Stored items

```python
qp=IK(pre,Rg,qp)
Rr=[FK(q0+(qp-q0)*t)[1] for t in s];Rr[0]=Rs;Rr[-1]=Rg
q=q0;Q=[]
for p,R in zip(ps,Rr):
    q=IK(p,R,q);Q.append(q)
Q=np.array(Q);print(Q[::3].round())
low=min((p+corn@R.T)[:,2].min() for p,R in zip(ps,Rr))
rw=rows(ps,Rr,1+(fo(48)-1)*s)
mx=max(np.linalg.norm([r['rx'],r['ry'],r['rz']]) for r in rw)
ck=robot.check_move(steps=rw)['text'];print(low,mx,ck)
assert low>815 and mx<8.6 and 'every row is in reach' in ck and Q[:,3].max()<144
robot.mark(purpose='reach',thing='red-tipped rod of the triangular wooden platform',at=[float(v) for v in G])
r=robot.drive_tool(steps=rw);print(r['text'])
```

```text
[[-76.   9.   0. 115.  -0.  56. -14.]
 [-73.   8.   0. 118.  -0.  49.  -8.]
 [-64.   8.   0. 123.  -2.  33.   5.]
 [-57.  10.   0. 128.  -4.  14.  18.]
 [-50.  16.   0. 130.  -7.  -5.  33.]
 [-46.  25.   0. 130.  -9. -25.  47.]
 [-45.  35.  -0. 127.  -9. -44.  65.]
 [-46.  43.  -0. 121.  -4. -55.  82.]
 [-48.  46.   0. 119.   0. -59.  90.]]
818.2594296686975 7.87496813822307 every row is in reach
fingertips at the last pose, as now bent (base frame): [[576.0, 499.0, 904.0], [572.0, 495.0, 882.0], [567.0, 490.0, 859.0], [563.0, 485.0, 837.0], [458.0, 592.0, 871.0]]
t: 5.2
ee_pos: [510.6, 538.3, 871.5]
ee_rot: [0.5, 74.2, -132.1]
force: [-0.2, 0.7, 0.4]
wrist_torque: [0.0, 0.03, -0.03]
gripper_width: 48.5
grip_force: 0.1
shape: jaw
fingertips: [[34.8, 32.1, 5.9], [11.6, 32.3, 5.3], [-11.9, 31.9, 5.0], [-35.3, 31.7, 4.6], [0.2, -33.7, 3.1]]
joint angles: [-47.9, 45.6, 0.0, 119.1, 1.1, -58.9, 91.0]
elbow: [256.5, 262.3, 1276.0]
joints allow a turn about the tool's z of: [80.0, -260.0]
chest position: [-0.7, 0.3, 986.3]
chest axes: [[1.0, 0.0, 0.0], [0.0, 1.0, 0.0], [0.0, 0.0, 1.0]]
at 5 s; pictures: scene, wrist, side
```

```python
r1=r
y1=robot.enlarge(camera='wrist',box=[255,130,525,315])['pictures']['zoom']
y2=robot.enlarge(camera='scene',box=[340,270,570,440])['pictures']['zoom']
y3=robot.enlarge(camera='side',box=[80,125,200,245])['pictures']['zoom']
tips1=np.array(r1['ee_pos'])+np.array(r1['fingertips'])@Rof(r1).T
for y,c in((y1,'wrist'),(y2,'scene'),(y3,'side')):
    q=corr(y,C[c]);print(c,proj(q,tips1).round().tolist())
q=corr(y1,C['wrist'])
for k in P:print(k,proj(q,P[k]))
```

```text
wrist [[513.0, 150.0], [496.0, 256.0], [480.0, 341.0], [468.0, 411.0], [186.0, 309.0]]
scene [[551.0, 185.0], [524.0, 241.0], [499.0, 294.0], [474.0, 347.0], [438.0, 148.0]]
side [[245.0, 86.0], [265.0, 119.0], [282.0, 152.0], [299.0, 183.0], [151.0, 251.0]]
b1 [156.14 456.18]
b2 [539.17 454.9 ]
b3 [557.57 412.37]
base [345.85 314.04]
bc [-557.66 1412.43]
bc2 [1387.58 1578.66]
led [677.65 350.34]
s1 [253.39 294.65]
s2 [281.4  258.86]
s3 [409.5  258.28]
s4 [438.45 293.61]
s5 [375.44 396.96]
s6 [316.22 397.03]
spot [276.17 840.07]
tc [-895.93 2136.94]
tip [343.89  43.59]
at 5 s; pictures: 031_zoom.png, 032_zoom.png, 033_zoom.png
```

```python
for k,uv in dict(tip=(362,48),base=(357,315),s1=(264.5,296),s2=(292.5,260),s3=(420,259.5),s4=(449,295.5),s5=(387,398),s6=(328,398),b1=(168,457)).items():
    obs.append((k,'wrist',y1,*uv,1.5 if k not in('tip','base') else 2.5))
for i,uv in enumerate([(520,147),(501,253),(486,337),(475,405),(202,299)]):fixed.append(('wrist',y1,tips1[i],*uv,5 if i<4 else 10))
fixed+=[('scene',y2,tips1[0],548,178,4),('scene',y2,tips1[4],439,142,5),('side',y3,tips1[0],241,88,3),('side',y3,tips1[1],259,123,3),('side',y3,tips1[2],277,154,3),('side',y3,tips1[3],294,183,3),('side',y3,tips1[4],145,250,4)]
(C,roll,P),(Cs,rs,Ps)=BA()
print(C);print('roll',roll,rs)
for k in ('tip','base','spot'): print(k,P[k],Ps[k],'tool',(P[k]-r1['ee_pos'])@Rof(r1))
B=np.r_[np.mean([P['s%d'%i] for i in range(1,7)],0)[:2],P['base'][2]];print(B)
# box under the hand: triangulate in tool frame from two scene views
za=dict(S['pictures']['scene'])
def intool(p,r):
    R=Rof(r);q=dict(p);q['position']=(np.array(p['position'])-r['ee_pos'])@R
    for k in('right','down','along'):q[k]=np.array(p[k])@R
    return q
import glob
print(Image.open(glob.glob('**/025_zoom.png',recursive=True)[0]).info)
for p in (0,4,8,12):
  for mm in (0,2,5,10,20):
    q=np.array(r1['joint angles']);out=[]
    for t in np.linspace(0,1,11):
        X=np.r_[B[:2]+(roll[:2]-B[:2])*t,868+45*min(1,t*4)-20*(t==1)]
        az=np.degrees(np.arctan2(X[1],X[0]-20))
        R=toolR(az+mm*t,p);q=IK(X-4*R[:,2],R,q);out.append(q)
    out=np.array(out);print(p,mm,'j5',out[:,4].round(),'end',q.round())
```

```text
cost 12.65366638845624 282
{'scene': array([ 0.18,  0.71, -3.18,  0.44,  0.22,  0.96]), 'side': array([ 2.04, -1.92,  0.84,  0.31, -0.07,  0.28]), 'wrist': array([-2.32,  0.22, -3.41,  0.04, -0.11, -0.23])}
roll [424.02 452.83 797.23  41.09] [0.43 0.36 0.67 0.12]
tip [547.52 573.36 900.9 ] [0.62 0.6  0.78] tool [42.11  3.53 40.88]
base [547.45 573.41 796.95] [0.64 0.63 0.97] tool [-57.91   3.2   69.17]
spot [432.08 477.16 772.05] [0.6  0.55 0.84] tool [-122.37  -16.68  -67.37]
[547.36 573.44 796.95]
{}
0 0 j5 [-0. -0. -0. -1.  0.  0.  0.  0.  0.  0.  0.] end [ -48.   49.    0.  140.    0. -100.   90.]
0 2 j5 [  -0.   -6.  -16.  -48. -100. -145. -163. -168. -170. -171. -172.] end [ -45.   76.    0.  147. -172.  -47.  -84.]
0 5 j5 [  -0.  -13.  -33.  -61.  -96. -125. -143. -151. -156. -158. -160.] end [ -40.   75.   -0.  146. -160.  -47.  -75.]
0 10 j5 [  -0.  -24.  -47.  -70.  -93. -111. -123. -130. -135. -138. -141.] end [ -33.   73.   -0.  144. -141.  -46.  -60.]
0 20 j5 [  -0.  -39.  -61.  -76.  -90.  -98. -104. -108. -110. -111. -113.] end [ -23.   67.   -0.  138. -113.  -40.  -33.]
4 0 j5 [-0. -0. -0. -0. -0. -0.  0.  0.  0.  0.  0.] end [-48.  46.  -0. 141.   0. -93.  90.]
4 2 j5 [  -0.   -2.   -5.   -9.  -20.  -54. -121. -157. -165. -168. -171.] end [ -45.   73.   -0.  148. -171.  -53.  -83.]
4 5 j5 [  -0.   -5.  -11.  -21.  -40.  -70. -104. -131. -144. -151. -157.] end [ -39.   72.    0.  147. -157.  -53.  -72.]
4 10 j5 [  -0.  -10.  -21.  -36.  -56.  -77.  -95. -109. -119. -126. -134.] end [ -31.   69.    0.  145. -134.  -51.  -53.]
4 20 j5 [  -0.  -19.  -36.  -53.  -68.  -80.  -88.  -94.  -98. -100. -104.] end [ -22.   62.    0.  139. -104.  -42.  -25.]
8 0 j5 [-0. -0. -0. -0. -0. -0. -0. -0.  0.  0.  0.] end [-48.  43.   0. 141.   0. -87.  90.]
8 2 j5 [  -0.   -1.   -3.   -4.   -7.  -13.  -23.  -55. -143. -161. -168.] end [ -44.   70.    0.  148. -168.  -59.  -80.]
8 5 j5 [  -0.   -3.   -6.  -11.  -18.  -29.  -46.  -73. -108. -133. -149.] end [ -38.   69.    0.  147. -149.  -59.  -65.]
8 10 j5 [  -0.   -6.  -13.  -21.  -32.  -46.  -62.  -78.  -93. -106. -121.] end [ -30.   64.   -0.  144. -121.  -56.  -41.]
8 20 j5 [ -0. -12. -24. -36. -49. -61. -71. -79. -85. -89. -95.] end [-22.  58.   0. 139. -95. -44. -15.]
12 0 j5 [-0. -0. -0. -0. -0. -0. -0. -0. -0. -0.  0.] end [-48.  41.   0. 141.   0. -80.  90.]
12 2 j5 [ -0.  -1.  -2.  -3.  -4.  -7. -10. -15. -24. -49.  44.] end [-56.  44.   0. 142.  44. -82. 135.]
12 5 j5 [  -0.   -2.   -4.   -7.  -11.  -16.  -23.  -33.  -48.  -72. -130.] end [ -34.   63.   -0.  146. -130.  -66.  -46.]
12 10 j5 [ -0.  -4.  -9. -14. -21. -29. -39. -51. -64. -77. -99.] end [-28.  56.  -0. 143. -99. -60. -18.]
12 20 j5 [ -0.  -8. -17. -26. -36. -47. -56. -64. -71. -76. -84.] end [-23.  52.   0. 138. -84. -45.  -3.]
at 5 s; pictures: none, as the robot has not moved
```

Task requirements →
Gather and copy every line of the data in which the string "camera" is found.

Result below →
y1=robot.enlarge(camera='wrist',box=[255,130,525,315])['pictures']['zoom']
y2=robot.enlarge(camera='scene',box=[340,270,570,440])['pictures']['zoom']
y3=robot.enlarge(camera='side',box=[80,125,200,245])['pictures']['zoom']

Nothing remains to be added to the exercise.